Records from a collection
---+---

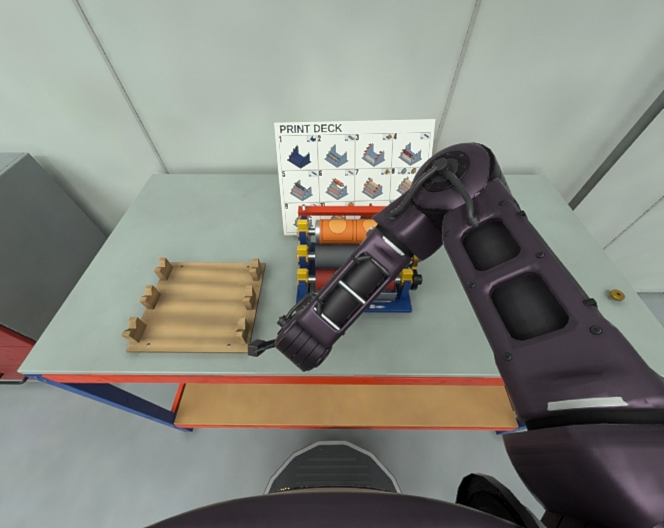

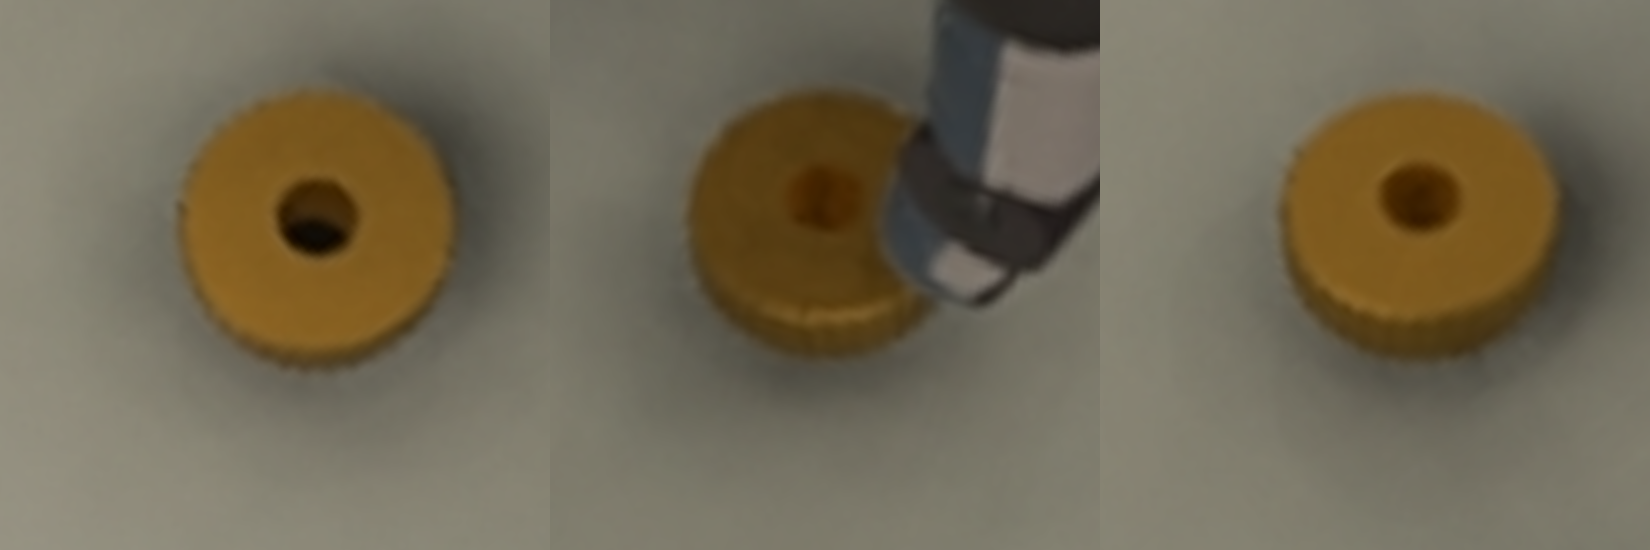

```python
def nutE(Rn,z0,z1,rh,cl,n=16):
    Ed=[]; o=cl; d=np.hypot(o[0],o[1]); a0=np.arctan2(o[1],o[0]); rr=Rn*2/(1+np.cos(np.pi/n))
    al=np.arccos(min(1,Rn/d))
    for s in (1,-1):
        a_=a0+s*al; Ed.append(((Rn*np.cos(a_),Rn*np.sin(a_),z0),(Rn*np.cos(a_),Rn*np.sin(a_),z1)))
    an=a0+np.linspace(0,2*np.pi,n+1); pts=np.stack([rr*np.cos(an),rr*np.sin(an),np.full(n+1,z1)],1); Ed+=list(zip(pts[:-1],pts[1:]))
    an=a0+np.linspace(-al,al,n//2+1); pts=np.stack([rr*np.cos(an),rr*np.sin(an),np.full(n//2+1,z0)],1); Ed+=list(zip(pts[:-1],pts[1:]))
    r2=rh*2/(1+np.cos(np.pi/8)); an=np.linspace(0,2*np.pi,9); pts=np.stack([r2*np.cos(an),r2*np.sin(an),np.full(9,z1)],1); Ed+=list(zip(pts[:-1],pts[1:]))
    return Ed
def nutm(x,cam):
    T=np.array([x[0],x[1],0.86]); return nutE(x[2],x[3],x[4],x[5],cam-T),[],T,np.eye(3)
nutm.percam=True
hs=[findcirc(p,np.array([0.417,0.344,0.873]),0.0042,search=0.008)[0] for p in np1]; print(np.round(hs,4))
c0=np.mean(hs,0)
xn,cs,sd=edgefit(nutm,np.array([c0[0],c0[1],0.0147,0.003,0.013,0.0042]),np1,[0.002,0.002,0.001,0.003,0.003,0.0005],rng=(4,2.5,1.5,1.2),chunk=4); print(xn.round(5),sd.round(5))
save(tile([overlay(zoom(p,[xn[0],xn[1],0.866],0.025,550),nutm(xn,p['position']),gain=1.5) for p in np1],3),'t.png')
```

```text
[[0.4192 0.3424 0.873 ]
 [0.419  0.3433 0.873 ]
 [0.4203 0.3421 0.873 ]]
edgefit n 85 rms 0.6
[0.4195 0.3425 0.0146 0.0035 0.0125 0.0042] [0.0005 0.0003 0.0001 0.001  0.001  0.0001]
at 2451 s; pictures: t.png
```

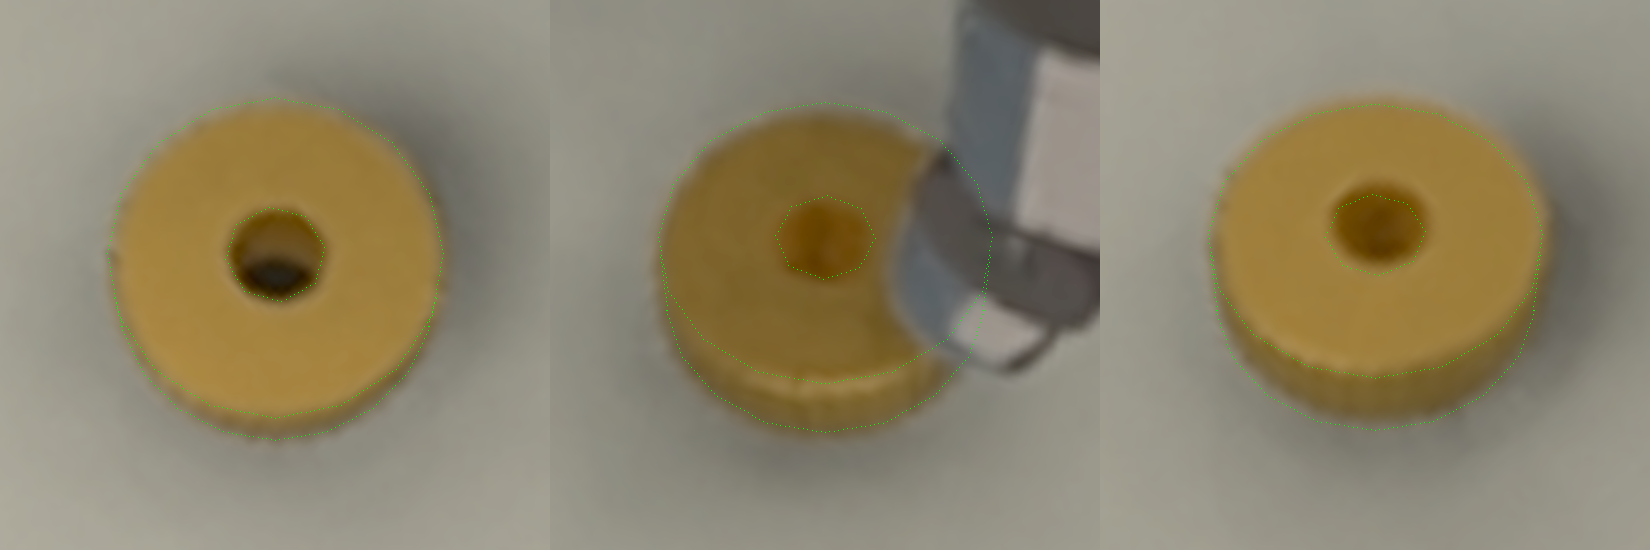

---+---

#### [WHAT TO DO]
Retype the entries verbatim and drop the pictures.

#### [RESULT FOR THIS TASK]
```python
def nutE(Rn,z0,z1,rh,cl,n=16):
    Ed=[]; o=cl; d=np.hypot(o[0],o[1]); a0=np.arctan2(o[1],o[0]); rr=Rn*2/(1+np.cos(np.pi/n))
    al=np.arccos(min(1,Rn/d))
    for s in (1,-1):
        a_=a0+s*al; Ed.append(((Rn*np.cos(a_),Rn*np.sin(a_),z0),(Rn*np.cos(a_),Rn*np.sin(a_),z1)))
    an=a0+np.linspace(0,2*np.pi,n+1); pts=np.stack([rr*np.cos(an),rr*np.sin(an),np.full(n+1,z1)],1); Ed+=list(zip(pts[:-1],pts[1:]))
    an=a0+np.linspace(-al,al,n//2+1); pts=np.stack([rr*np.cos(an),rr*np.sin(an),np.full(n//2+1,z0)],1); Ed+=list(zip(pts[:-1],pts[1:]))
    r2=rh*2/(1+np.cos(np.pi/8)); an=np.linspace(0,2*np.pi,9); pts=np.stack([r2*np.cos(an),r2*np.sin(an),np.full(9,z1)],1); Ed+=list(zip(pts[:-1],pts[1:]))
    return Ed
def nutm(x,cam):
    T=np.array([x[0],x[1],0.86]); return nutE(x[2],x[3],x[4],x[5],cam-T),[],T,np.eye(3)
nutm.percam=True
hs=[findcirc(p,np.array([0.417,0.344,0.873]),0.0042,search=0.008)[0] for p in np1]; print(np.round(hs,4))
c0=np.mean(hs,0)
xn,cs,sd=edgefit(nutm,np.array([c0[0],c0[1],0.0147,0.003,0.013,0.0042]),np1,[0.002,0.002,0.001,0.003,0.003,0.0005],rng=(4,2.5,1.5,1.2),chunk=4); print(xn.round(5),sd.round(5))
save(tile([overlay(zoom(p,[xn[0],xn[1],0.866],0.025,550),nutm(xn,p['position']),gain=1.5) for p in np1],3),'t.png')
```

```text
[[0.4192 0.3424 0.873 ]
 [0.419  0.3433 0.873 ]
 [0.4203 0.3421 0.873 ]]
edgefit n 85 rms 0.6
[0.4195 0.3425 0.0146 0.0035 0.0125 0.0042] [0.0005 0.0003 0.0001 0.001  0.001  0.0001]
at 2451 s; pictures: t.png
```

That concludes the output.